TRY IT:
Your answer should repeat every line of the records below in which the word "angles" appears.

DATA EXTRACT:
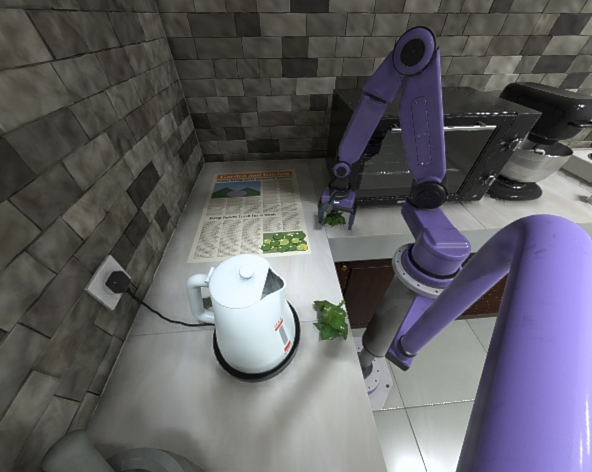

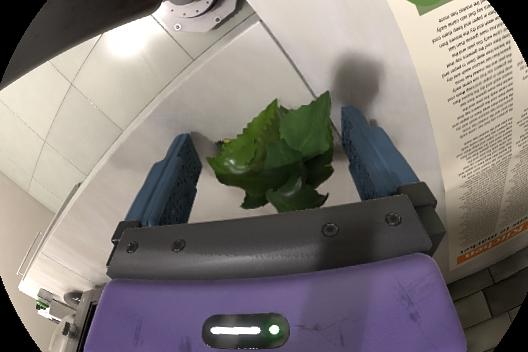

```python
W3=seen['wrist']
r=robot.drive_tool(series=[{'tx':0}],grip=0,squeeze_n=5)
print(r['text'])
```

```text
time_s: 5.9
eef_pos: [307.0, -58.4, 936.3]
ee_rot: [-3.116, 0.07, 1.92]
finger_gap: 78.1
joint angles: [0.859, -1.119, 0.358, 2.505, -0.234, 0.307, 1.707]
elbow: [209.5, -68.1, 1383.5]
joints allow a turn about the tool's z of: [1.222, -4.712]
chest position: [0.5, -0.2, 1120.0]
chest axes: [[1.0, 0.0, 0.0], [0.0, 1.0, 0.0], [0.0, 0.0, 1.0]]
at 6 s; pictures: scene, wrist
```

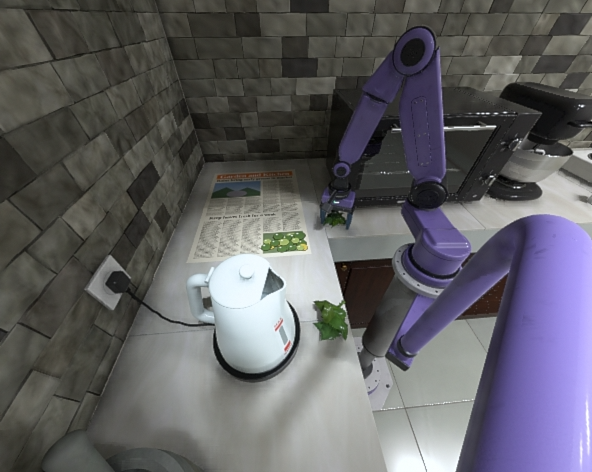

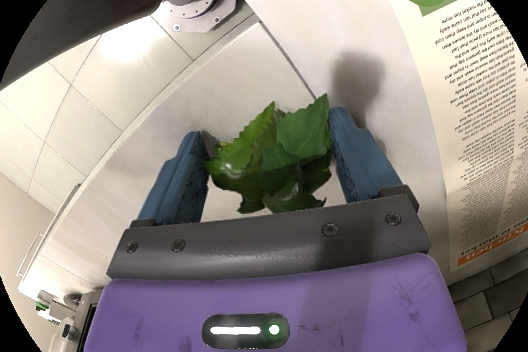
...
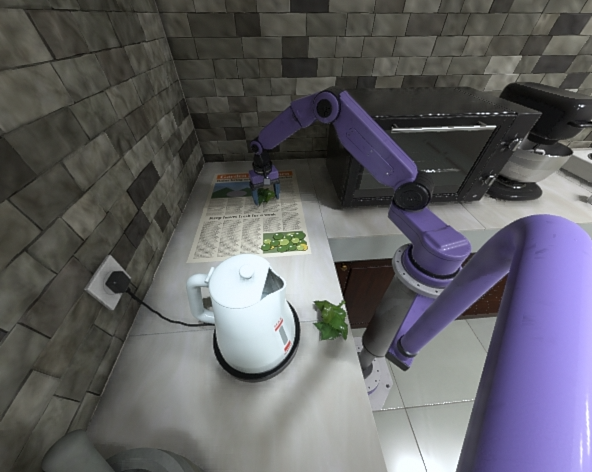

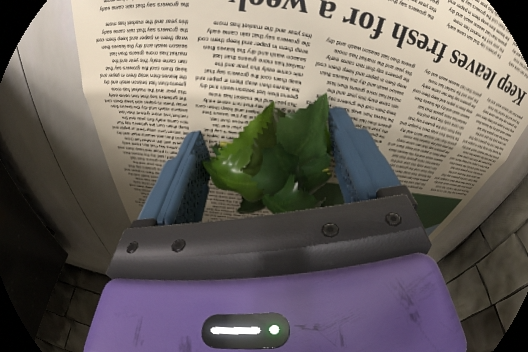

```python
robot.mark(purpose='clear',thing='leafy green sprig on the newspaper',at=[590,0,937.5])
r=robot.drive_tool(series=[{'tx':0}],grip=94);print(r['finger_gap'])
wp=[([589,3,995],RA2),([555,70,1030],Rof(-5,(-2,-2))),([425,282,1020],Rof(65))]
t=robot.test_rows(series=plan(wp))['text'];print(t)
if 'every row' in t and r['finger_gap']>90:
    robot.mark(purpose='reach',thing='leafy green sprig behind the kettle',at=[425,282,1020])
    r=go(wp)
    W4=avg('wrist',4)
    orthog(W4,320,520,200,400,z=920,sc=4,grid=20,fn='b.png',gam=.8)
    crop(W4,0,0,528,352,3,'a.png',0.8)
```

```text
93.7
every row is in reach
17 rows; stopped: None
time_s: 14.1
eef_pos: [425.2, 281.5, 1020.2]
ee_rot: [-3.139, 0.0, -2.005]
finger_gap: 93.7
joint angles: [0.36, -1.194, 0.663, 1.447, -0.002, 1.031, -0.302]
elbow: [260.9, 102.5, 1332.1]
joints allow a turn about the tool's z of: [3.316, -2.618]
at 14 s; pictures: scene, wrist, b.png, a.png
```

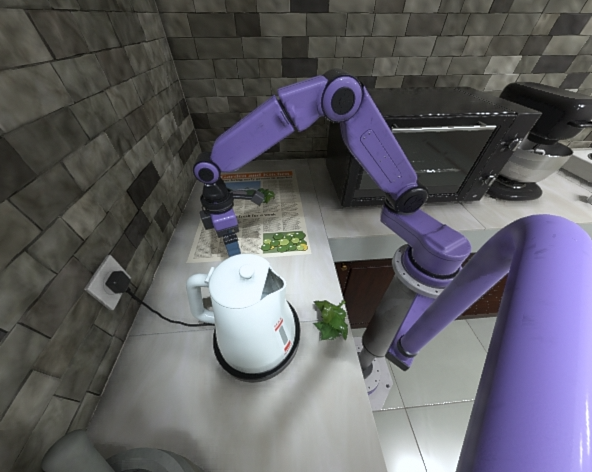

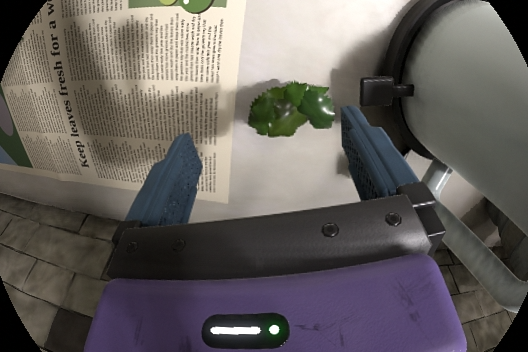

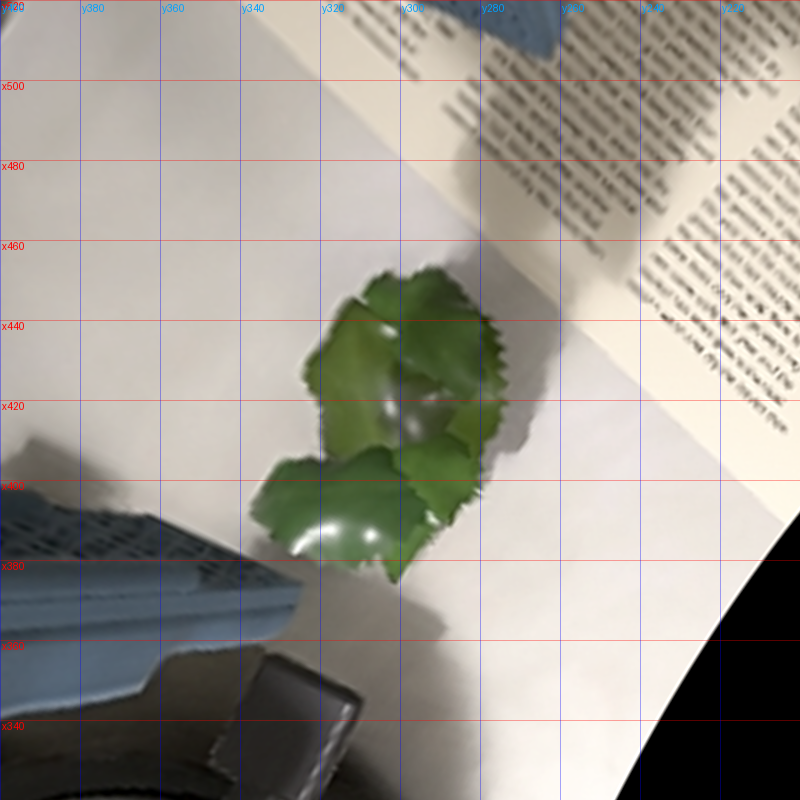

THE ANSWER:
joint angles: [0.859, -1.119, 0.358, 2.505, -0.234, 0.307, 1.707]
joint angles: [0.36, -1.194, 0.663, 1.447, -0.002, 1.031, -0.302]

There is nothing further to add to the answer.